‘Power/Rangers’ Goes Viral, and Fan Films May Be Forever Changed
You may remember a certain fan film floating around a week or two back involving one of our most treasured childhood properties: the Power Rangers. The film itself popped up on Vimeo, YouTube, and Facebook, checking in at 17 minutes and starring James Van Der Beek and Katee Sackhoff. In it, we see a darker version of the once-bright franchise.
The Black Ranger is seen doing lines coke in bed with supermodels. The Red and Pink Rangers see their wedding day interrupted in a fit of Kill Bill-esque violence. In all, it’s equal parts hilarious and entertaining for fans and newcomers alike. So why was it taken down within days of its release?
The initial reason was simple enough: Saban, the company that currently holds the rights to the Power Rangers, demanded its takedown.

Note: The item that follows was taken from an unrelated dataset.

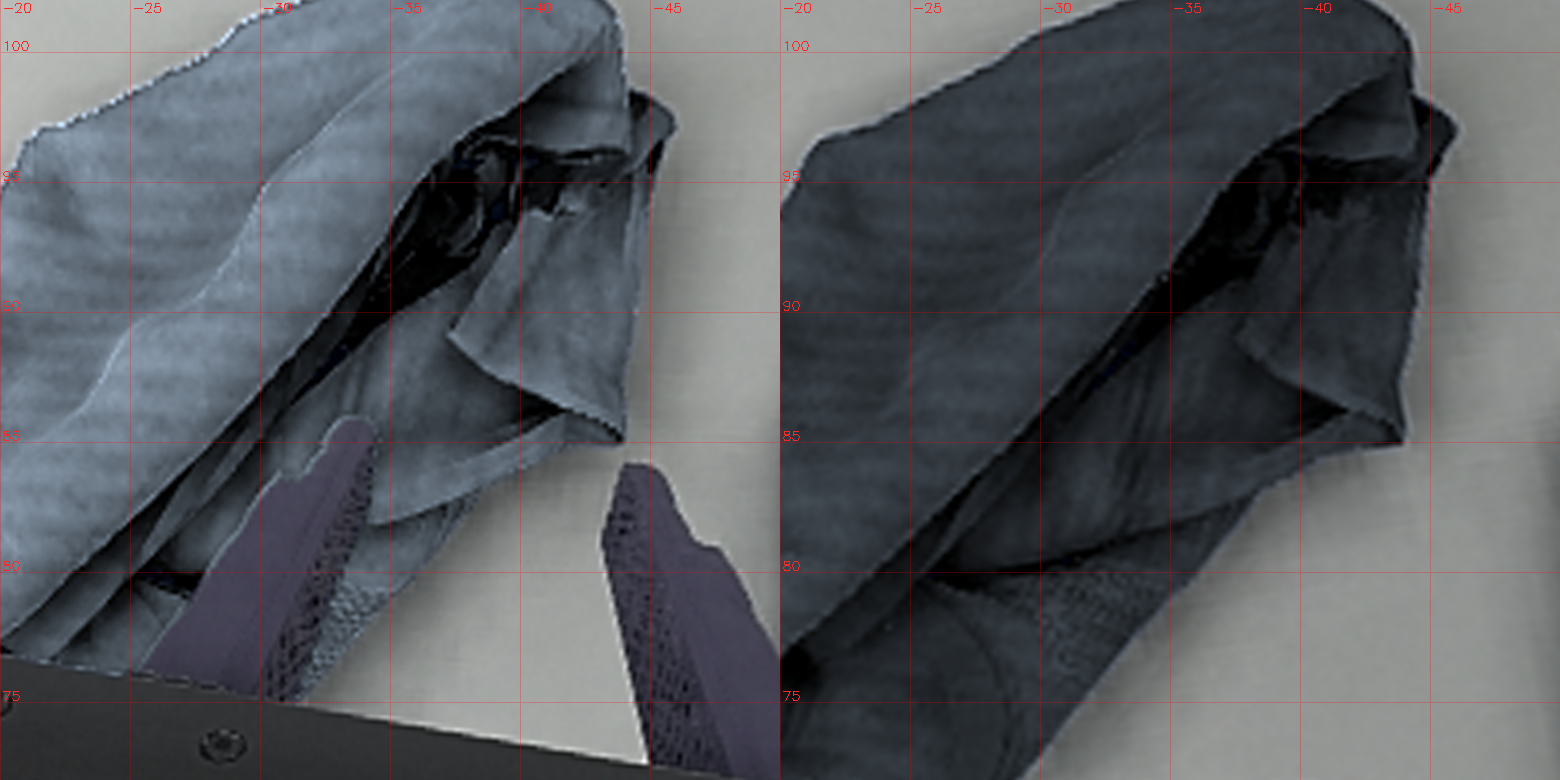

Despite claims from director Joseph Kahn that his work fell under the parody protection part of copyright laws, both YouTube and Vimeo wasted no time removing it anyway.

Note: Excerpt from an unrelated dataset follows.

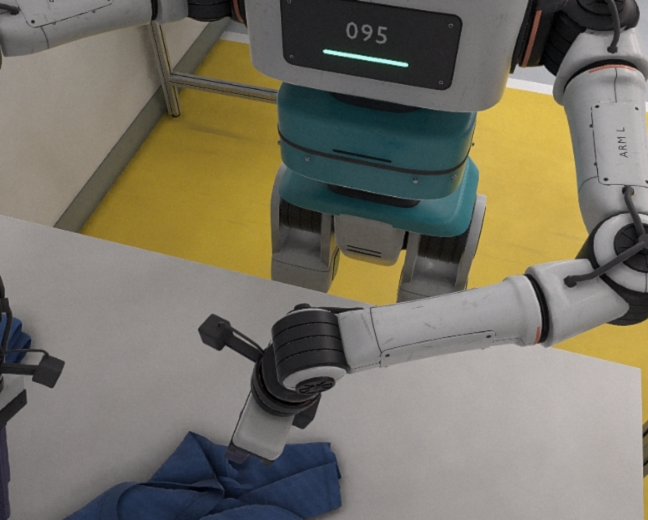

This in turn led to something we’ve never seen before. Fans rallied around the film, petitioning both services to allow its return the Internet. After seeing this massive show of support, Saban relented, allowing it once again be available to stream.

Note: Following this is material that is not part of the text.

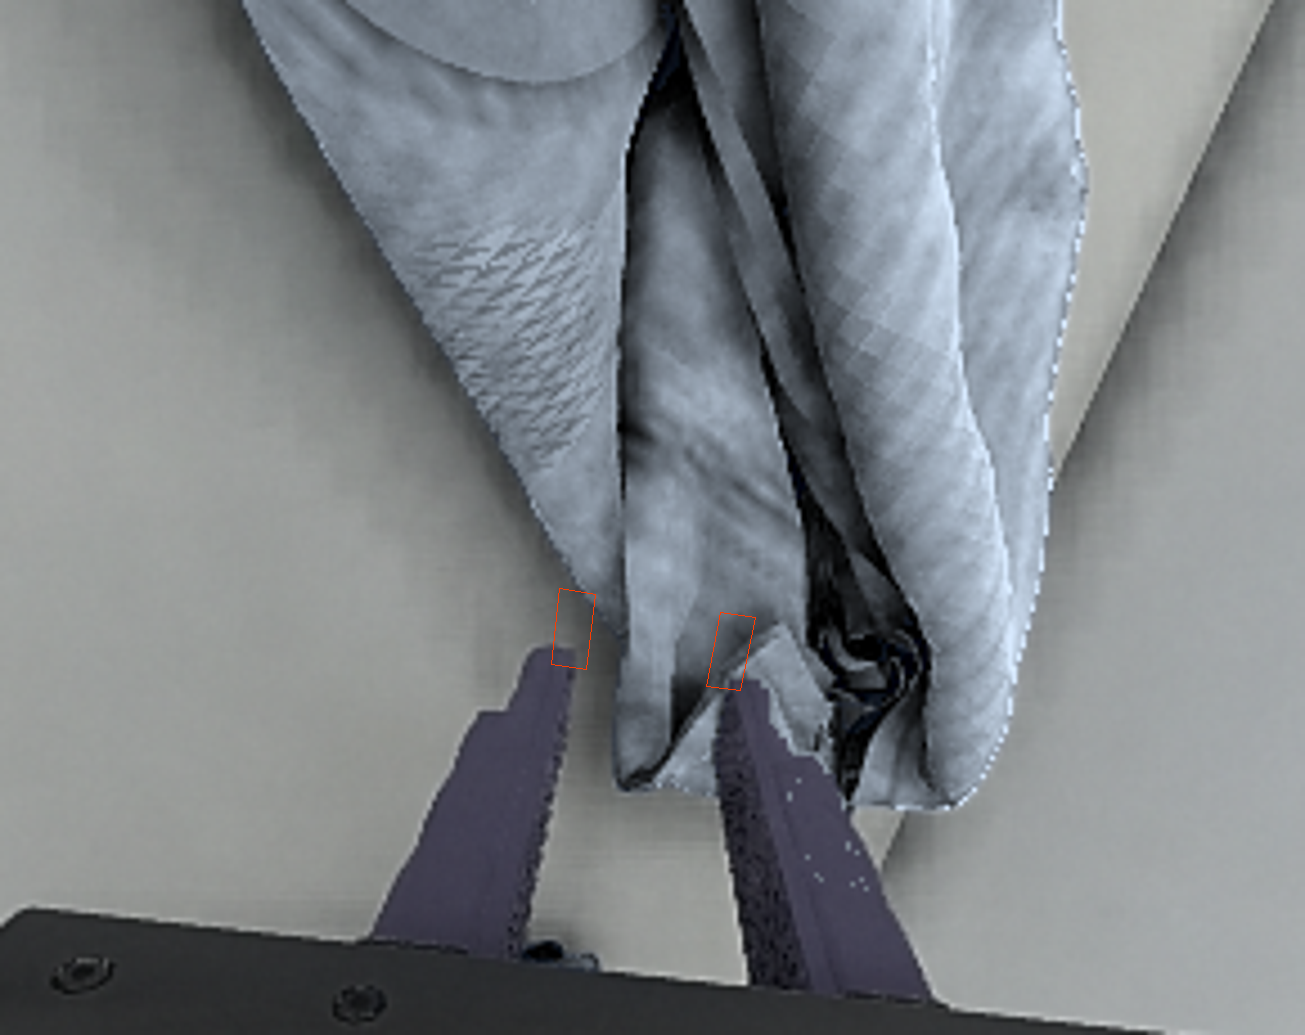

But the most shocking aspect of this isn’t simply that fans got the movie back on YouTube — it’s how they got it back on YouTube, setting a precedent for all fan films. Despite Kahn’s claims that fair use and parody protected him, Saban was well within it rights to defend its intellectual property.
Saban had the law on its side, and yet the company still caved. Why? Kahn noted the reason in an interview with io9, saying that, “in a nutshell, the internet screamed so loud everyone around the world heard it.”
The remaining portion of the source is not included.